Photo by: Jesús Nazario
Neither childhood nor adulthood, teenhood is the weird in-between. It’s the borderland of life, a prolonged liminality of uncertainty. The idealization of the often white, middle-class American teenager is deeply entrenched in our society, with a saturation of coming-of-age stories across all mediums. This perspective of childhood stands in stark contrast to adolescents organizing to defend their community from predatory legislation or struggling to financially support their self or their family in the absence of a parent due to detainment or deportation.
Over email, professor and social psychologist Dr.
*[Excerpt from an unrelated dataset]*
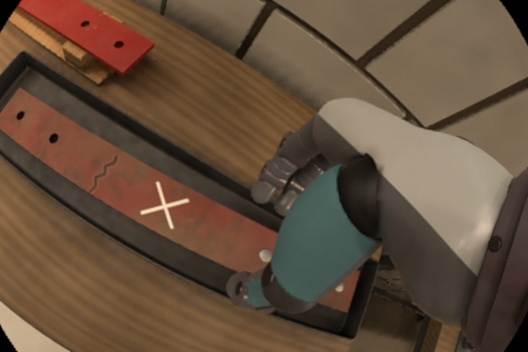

Monica Kirkpatrick Johnson elucidates this contrast. “In the U.S, taking care of an ill or addicted parent, providing significant care for siblings, serving as the family’s interpreter, or needing to represent the family in public spaces on behalf of families where parents’ undocumented status puts them at risk, are all examples of having responsibility that they know differs from other teenagers’ lives and differs from the cultural model of U.S. adolescence.”

Photo by: Jesús Nazario
“I knew that I was a kid, so that made it painful, because I always felt I shouldn’t have to be doing what I was doing. And that I should have been taken care of like I was supposed to, like I see the white families on TV and stuff.” Destiny Harris is forthcoming in her reflection on her life until now. Nineteen, Destiny works at Youth Rise Texas, an organization that works with youths impacted by the deportation or incarceration of a family member. She was once part of the outreach program, given information about the organization by a high school teacher.
Harris’ mother, father and brother have been locked up on various occasions. Their involvement in the criminal justice system has meant a lifetime of uncertainty and scrappy independence for Harris, especially the stints without her mother, who served time on multiple occasions for shoplifting. “I feel like most of the times she was locked up, she did it because of us. She did it because she was trying to get food for us or clothes for us or herself,” Harris says.
She traces a jagged timeline of tenuous living arrangements punctuated by family members’ detentions, releases, recovery, CPS involvement and an eviction. In school, Destiny was considered a homeless student (one of some 110,000, and growing, classified as such in the Texas public education system) and signed her own legal and enrollment documents. “Ever since I can remember, I always considered myself an adult, honestly. Just because, I thought I was grown because of the mindset I had and the things I was doing. Which I believe made you an adult,” Harris says “When I was in high school, I was the person putting food on our table, tables, working at McDonald’s.”

Photo by: Jesús Nazario
Saturday of Labor Day weekend, Jolt’s teens once again donned their quince dresses for a demonstration. Three days earlier, Judge Orlando Garcia had temporarily struck down significant portions of SB4. Three days after, President Trump would announce the slow, uncertain end of DACA, or Deferred Action for Childhood Arrivals Program, a program that contingently allows 124,000 young undocumented Texans to remain and work or study without the threat of deportation.
That weekend, Destiny was on a short break from her semester at ACC, where she transferred from Huston–Tillotson University this fall after saving for her ACC tuition fees. She is continuing to work with teens impacted by incarceration or deportation through Youth Rise and lives with her best friend since elementary school. She says their relationship is a model for being in a community. “I never really knew what family means, but being here with her, it’s like if she don’t got it, I got it, and if I don’t got it, she got it. That’s what family is supposed to be like.”
That sentiment is illustrative of something the teenagers I spoke with seem to deeply understand—in the same way hardships are tangled up in one another, so, too, is everyone’s well-being—a notion of emotional and civic maturity. “It’s super important, if you see something directly affecting your community in a negative way, you need to speak up. For the simple fact that it’s in your community,” says Juarez. “It’s not just people who have done something wrong. This will affect you, whether it’s now, whether it’s ten years, it will get back to you.”